И когда я, подхватив вещи (рюкзак с книгами и чемодан), пошагал вдоль вагона, он крикнул вдогонку:
— Только дверь, смотри, открытой не оставляй, ни на секунду! Как взойдешь в помещение — запирайся сразу! Понял?
Я кивнул. Но, в общем, не понял… Что это еще за конспирация? — подумал я недоуменно. И понял все, уяснил лишь потом, когда взошел в каморку проводника.
Там было душно и полутемно (горела одна ночная лампочка). На откидном столике мутно поблескивали бутылки. И пахло спиртом и табаком, и еще чем-то — приторным, сладковатым.
Едва я запер за собою дверь, женский сонливый протяжливый голос проговорил:
— Ну чего, ну чего? Невтерпеж, что ли? Ох, мужики, беда с вами. А я было вздремнуть собралась…
Я обернулся на голос. И только сейчас — в полумраке — разглядел «пассажирочку».
Она сидела на верхней полке, в углу, подтянув колени к подбородку и небрежно прикрывшись кончиком простыни. Отсюда, снизу, мне была видна голая стройная ее нога, округлая линия бедра и — выглядывающая из-за простыни — небольшая, острая грудь, чуть подрагивающая от хода поезда.
«Ого! — изумился я. — Вот так служебное купе!»
И пробормотал оторопело:
— Здравствуйте…
— Здравствуй, — сказала она. — Ты кто? Что-то я тебя не знаю.
Она наклонилась, разглядывая меня — уперлась ладонями в край вагонной полки. Теперь она стояла на четвереньках. Простыня сползла с нее, соскользнула — и вид у «пассажирочки» был занятный…

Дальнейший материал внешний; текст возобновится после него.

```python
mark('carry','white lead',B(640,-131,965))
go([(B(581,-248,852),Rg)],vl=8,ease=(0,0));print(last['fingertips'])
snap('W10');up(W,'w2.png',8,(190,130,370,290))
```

— Ты из поездной бригады? — спросила она.
— Нет, просто — пассажир. Мы тут договорились с проводником…
— А-а-а… — протянула она. И потом: — Ну что ж. Если договорились… Чем ты хуже других? Пошарь-ка там, на столике, может, что-нибудь осталось в бутылках?
Я пошарил. В одной из бутылок было еще водки на треть. Я разлил ее по стаканам; подал один «пассажирочке», другой принял сам.
Выпив и помолчав немного, она сказала:
— Ладно… Лезь сюда, мостись! Раз уж всем — так всем… Давай. Только — быстро! Быстро!
— Но… чего ж торопиться-то? — отозвался я, в полной растерянности, не зная, собственно, что говорить.
— А чего ж тянуть? Давай! Или я, что ль, не нравлюсь?
Я старался эти дни не думать о Наташе… Но тут поневоле подумал. И первая мысль была — мстительная. «Все вы — такие! Все такие! Все…» А вслед за этим пришла новая мысль: стало жалко себя. Я загрустил безотчетно.
Вытряс изо всех бутылок остатки — слил в стакан и выпил залпом. И уселся у столика, пригорюнясь.
Стало жалко себя. И отчего-то вдруг — и Наташку. Да и эту пьяную дуреху тоже.
— Тебя хоть как зовут? — спросил я.
— Людмила. А тебя?
— Михаил.
— Ну вот и познакомились, — закуривая, сказала она.